In terms of other indications for AC washout aside from elevated IOP, 8.3% of respondents (n = 3) performed AC washouts in all patients with hyphema and SCD as soon as possible, while only 2.8% of respondents did so in patients without SCD (n = 1, Table 4). A summary of indications aside from IOP thresholds for performing AC washouts is shown in Table 4.

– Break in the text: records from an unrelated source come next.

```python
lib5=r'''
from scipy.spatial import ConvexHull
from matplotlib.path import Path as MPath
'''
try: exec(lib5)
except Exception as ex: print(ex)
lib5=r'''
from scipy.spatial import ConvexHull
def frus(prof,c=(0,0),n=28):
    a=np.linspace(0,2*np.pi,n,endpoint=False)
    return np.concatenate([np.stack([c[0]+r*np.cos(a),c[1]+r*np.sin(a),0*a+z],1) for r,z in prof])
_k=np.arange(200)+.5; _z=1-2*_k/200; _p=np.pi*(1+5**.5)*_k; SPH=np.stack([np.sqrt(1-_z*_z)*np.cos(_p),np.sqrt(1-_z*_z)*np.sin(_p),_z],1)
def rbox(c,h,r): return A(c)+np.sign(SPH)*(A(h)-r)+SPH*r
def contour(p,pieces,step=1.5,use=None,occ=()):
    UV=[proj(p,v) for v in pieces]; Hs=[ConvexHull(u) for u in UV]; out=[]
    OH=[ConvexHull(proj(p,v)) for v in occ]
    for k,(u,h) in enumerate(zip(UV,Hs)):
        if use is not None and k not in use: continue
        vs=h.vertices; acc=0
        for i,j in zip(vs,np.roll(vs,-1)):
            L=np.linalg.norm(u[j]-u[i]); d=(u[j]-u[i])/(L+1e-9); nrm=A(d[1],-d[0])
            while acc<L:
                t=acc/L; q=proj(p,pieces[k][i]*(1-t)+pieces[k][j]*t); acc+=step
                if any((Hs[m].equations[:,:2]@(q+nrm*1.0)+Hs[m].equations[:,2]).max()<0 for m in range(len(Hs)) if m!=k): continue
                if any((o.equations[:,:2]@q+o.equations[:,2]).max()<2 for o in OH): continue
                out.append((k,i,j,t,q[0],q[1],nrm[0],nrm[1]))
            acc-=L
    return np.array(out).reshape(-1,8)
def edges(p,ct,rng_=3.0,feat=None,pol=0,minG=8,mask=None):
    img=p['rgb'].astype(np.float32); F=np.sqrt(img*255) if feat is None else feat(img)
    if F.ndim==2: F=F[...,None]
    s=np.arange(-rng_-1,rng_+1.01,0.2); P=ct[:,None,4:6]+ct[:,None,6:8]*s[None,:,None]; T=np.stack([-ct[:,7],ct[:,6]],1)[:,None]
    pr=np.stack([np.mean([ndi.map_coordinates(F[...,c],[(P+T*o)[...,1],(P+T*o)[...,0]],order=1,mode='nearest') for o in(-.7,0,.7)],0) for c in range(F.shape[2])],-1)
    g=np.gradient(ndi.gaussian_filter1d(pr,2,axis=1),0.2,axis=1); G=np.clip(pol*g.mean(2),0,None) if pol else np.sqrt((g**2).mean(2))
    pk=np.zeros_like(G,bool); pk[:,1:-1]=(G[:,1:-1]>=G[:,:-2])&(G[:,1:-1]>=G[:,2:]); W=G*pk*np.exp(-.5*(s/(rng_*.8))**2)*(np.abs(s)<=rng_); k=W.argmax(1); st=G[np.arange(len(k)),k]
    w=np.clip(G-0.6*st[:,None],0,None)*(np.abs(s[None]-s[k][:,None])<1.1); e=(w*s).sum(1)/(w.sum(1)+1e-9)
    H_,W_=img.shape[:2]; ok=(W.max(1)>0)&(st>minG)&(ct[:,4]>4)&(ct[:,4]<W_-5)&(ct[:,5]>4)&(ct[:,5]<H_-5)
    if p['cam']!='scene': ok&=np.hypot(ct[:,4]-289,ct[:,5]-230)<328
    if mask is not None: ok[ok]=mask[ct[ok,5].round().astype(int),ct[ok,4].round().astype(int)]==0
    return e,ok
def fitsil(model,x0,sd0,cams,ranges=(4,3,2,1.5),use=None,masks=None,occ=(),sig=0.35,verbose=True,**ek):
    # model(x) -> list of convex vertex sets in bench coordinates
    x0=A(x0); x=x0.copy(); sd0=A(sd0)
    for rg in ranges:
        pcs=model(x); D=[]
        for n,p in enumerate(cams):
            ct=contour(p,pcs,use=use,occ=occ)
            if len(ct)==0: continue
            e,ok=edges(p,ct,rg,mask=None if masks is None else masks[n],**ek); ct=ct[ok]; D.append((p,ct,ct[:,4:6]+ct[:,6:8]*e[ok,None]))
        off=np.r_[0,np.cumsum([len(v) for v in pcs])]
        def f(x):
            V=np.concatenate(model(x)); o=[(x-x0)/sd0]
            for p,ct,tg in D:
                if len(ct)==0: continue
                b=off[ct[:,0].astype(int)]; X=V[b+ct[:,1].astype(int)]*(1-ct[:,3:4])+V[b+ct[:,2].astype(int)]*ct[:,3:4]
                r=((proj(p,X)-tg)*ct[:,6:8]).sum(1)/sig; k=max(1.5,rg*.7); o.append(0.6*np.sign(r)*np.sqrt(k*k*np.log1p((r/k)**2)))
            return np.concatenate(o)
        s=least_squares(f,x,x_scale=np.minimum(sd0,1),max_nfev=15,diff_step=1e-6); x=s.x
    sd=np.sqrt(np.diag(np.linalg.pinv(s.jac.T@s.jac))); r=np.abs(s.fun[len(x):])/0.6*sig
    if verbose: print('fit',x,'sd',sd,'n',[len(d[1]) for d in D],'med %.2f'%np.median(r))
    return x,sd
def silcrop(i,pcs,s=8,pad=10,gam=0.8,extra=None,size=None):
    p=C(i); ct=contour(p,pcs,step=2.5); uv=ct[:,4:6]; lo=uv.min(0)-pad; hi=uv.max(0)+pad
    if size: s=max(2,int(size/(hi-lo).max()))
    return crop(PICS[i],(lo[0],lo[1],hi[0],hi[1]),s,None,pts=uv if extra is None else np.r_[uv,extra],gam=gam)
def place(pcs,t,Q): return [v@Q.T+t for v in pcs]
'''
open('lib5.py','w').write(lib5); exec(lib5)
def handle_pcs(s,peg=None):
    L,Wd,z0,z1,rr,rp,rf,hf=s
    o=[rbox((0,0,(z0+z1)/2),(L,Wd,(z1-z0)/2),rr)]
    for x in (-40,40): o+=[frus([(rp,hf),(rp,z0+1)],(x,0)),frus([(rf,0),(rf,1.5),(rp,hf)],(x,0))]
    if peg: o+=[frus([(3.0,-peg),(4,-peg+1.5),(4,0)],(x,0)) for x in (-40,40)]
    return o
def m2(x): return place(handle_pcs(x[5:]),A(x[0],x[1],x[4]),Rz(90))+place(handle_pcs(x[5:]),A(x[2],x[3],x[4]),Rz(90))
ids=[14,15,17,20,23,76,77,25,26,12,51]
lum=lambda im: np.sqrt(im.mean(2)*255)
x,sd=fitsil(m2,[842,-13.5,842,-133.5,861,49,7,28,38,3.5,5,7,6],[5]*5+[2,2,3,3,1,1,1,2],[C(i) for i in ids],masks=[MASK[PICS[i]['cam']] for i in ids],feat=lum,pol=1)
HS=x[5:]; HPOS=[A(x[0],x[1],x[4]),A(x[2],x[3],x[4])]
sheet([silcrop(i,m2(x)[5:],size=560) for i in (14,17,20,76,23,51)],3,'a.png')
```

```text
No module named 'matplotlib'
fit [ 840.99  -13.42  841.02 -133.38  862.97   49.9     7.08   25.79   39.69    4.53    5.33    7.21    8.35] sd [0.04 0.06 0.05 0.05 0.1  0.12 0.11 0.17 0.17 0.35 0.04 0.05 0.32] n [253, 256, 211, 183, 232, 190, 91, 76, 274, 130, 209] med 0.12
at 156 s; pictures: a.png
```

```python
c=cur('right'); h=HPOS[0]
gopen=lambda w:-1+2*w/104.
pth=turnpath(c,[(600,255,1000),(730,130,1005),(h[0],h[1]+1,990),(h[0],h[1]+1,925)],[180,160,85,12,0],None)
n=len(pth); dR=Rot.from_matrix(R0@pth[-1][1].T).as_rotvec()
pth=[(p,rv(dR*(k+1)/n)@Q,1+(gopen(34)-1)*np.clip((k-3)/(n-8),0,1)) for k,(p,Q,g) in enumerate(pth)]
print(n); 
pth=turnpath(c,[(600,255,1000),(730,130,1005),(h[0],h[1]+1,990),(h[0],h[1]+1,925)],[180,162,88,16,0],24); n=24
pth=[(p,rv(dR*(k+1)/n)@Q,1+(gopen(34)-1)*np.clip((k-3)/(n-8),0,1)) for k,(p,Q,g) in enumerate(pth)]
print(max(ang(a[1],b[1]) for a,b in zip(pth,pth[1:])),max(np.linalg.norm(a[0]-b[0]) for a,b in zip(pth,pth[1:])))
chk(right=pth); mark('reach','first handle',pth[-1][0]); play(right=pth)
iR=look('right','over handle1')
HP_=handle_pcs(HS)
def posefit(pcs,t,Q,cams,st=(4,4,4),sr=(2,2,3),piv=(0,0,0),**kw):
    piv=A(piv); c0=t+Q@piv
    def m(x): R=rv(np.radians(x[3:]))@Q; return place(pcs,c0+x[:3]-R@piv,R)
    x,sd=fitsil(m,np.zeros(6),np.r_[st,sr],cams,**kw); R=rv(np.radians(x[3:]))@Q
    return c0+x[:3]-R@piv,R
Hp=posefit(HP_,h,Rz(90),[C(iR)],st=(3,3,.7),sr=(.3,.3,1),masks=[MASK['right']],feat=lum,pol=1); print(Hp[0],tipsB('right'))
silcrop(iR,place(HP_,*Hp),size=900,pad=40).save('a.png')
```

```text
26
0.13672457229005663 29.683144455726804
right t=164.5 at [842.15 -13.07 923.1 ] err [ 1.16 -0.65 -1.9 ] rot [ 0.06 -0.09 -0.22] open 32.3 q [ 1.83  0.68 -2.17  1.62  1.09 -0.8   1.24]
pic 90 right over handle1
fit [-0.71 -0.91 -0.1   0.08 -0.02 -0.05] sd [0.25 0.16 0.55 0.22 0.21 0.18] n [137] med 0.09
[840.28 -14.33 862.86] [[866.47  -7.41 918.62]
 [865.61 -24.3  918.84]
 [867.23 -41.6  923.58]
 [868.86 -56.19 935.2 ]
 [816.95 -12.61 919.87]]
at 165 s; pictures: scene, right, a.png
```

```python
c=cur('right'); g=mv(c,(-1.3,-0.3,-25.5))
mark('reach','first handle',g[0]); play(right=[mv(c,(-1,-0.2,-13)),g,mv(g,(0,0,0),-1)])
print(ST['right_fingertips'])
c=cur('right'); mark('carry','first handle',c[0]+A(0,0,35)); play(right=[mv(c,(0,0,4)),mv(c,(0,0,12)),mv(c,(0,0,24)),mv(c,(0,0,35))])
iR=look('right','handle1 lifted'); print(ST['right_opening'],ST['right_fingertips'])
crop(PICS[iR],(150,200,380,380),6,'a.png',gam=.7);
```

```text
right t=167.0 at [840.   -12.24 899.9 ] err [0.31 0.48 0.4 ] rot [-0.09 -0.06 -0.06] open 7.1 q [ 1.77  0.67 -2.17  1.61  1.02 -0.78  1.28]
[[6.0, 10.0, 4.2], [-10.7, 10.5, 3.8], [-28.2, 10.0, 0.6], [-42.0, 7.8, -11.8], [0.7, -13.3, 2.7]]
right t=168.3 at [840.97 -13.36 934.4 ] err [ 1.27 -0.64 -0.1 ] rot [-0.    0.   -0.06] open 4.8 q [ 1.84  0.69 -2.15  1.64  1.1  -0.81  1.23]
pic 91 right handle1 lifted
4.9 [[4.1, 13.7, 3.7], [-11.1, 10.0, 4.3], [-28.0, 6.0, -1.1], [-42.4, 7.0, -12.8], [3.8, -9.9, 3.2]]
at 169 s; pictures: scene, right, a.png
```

Disposition for Patients with Hyphema
Patients with hyphema alone were not usually admitted to the hospital by 69.4% of experts (n = 25), while 22.2% routinely admitted them to the hospital for monitoring (n = 8). However, 8.3% of respondents (n = 3) indicated that admission practices were highly variable and dependent on the amount of blood present as well as intraocular pressure. The expected schedule of follow-up visits per center is shown in Figure 2.
Figure 2.
Follow-up visit schedules for patients with uncomplicated hyphema at each responding institution (for example, the patient could follow up daily for 5 days after presentation). Institutions are separated on the vertical axis. If no end date was given for follow-up, it was assumed that patients were followed until resolution of the hyphema. If a range of days were provided, the average was used for visualization. *Resolution may occur before 25 days.
Discussion
The data reported here highlight that the controversies previously described in hyphema management currently persist internationally.1 Although we witnessed several areas of general consensus, including the use of topical steroids and cycloplegics, and the recommendation for head elevation/sleeping upright, we observed areas of variation in preferences for the administration and types of medications used for hyphema cases, indications for surgical interventions, as well as activity limitations and typical disposition of patients. Previous investigations thus far have shown management techniques to affect secondary hemorrhage rates, but not necessarily improve visual outcomes.1,2,8,9,32 However, evidence-based management protocols are still needed to reduce clinical waste, limit unnecessary exposure to medication side effects or adverse surgical events, and ensure access to optimal care.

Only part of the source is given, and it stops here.